Quelle parole crude lungi dal ferire la sensibilità di Francesco, lo portavano a livelli ancora più alti di libidine: con gemiti e sospiri sempre più accentuati, prese ad assecondare il ritmo di pompa dell’amico, andandogli incontro, nel momento del ritorno e strizzando lo sfintere, non appena riuscì a recuperarne il controllo. Il che non sfuggì a Marco, che si infiammò ancora di più.
“Sì, cazzo!... così, Fra, così … ti voglio puttana sotto di me… fai la puttana… fai la puttana per me!”
E Francesco faceva la puttana, dimenandosi sotto di lui, sguaiolando senza pudore per la goduria sconvolgente che quell’enorme cazzo gli stava procurando. Ogni tanto, si allungava la mano sotto per tastargli le palle, quando gli sbattevano contro il culo: gliele prendeva, gliele strizzava con forza ed erano nuovi lampi di straziante piacere.
Infine, i tempi furono maturi, l’orgasmo cominciò a montare:
“Oh, cazzo, sto per venire… Fra, sto per venire… voglio sborrarti dentro… voglio sborrarti nel culo… voglio sborrare in questo culo stretto da puttana!!!”
A quelle parole, Francesco si afferrò l’uccello e cominciò a menarselo furiosamente: gli piaceva godere con un cazzo piantato nel culo e gli bastarono due menate per venire, tale era l’eccitazione accumulata in quelle ore. La ritmica stretta del suo sfintere attorno al cazzo di Marco, fu il colpo di grazia anche per quest’ultimo, che cominciò a torcersi come in preda agli spasmi, mentre la sua sborra rompeva gli argini ed eiaculava con una raffica di poderose schizzate.

“Sapevo che valeva la pena tenere d’occhio quel ragazzo, - pensò l’Autore, osservando Marco vibrare e torcersi in preda all’orgasmo, mentre sborrava nel buco stretto di Francesco – un vero animale da sesso. Bene, bene, è stata un’ottima scelta.”
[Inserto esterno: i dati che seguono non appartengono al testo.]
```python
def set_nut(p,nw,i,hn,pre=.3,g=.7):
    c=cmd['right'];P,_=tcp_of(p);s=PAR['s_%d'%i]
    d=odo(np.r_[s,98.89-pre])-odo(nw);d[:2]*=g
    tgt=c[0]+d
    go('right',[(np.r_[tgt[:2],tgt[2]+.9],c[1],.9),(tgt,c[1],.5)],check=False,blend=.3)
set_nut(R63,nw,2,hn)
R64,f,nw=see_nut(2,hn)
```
Marco e Francesco erano riversi sul divano, ancora ansimanti. Il cazzo di Marco, tornato moscio, gli penzolava fra le cosce leggermente aperte, lasciando colare ancora un lungo filo lattiginoso. Si guardarono in faccia, senza dire niente e in realtà non c’era niente da dire, avevano entrambi ottenuto quello che desideravano.
“Come va?”, chiese Marco dopo un po’.
“Bene… - fece Francesco – Mi sento il culo un po’ indolenzito…”
“Fammi vedere come ti ho ridotto.”
Lo rovesciò di lato e gli sollevò una gamba, sbirciandogli nello spacco del culo.
“Madonna, Fra, te l’ho sfondato! – esclamò elettrizzato – T’ho aperto una voragine!”, e d’impulso ci ficcò dentro mezza mano.
Francesco sguaiolò a quella nuova intrusione e sperò che quella mano andasse ancora più dentro, sentendosi una vera puttana.
Marco se ne accorse e indugiò a ravanargli dentro, ritirando poi la mano, completamente bagnata di sborra e di umori. Aveva gli occhi lucidi di rinnovata eccitazione.
“Senti, Fra, - gli disse – è notte ormai: che ne dici di una doccia e poi due spaghetti aglio e oglio? Ti riporto a casa io, quando vuoi.”

“Forse è meglio che li lasci da soli. – disse allora l’Autore - Per me, ho visto abbastanza e anche loro avranno diritto a un po’ di riservatezza.”, e si alzò dalla sua scrivania, spegnendo il computer.